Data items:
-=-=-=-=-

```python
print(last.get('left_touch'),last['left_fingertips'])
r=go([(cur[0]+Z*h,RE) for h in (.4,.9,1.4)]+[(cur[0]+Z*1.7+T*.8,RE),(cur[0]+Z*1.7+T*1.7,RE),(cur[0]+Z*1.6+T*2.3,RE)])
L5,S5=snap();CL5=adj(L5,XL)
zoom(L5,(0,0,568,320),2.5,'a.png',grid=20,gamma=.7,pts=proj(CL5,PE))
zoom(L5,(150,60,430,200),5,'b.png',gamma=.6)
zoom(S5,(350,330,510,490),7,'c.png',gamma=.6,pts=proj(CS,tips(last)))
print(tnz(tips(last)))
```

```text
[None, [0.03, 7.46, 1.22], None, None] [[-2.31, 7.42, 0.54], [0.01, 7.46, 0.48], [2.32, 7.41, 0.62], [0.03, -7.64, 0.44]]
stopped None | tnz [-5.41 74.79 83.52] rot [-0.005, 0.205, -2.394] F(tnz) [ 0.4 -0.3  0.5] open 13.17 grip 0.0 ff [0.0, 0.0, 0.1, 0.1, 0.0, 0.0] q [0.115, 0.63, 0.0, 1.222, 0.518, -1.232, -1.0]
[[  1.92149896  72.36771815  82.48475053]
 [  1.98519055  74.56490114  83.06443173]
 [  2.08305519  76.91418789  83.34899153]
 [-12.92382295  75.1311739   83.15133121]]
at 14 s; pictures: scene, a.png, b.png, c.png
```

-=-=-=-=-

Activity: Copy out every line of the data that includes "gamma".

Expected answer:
zoom(L5,(0,0,568,320),2.5,'a.png',grid=20,gamma=.7,pts=proj(CL5,PE))
zoom(L5,(150,60,430,200),5,'b.png',gamma=.6)
zoom(S5,(350,330,510,490),7,'c.png',gamma=.6,pts=proj(CS,tips(last)))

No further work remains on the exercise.